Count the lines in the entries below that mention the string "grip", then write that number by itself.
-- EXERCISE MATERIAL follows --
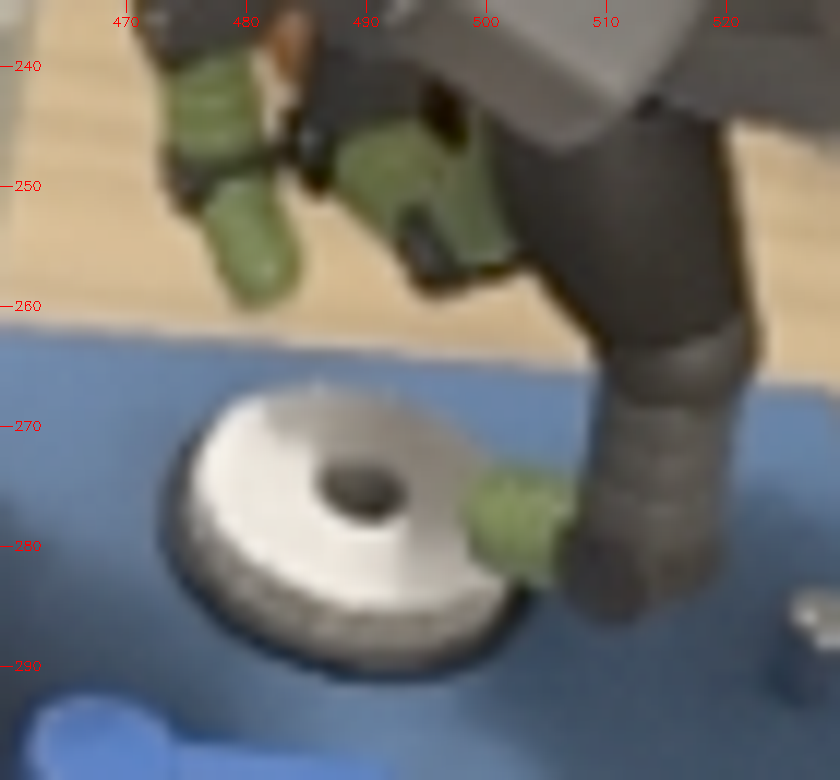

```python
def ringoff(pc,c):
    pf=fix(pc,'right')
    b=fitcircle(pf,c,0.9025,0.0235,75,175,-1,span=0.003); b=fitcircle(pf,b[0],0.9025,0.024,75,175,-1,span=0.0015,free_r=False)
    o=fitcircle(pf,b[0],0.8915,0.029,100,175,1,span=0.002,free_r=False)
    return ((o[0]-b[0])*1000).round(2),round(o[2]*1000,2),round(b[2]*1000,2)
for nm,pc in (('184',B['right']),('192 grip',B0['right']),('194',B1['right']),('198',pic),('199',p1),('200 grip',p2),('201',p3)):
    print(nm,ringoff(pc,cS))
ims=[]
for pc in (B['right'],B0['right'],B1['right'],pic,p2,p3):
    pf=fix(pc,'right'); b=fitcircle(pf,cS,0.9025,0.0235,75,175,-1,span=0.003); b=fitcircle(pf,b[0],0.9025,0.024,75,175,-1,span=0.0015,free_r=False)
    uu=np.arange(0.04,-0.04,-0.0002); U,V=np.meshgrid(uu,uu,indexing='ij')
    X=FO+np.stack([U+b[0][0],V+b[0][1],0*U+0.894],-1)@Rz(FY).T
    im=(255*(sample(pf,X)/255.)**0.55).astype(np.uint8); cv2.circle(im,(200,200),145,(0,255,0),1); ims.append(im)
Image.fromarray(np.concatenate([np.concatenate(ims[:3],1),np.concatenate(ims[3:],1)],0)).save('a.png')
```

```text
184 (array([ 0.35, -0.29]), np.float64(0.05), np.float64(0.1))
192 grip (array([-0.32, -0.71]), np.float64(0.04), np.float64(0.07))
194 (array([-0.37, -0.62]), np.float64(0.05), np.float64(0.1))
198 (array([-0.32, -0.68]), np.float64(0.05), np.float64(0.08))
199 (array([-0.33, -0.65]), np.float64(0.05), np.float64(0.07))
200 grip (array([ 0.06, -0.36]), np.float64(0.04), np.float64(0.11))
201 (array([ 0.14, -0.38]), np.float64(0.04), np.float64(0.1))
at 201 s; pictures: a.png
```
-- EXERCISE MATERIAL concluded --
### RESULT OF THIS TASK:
3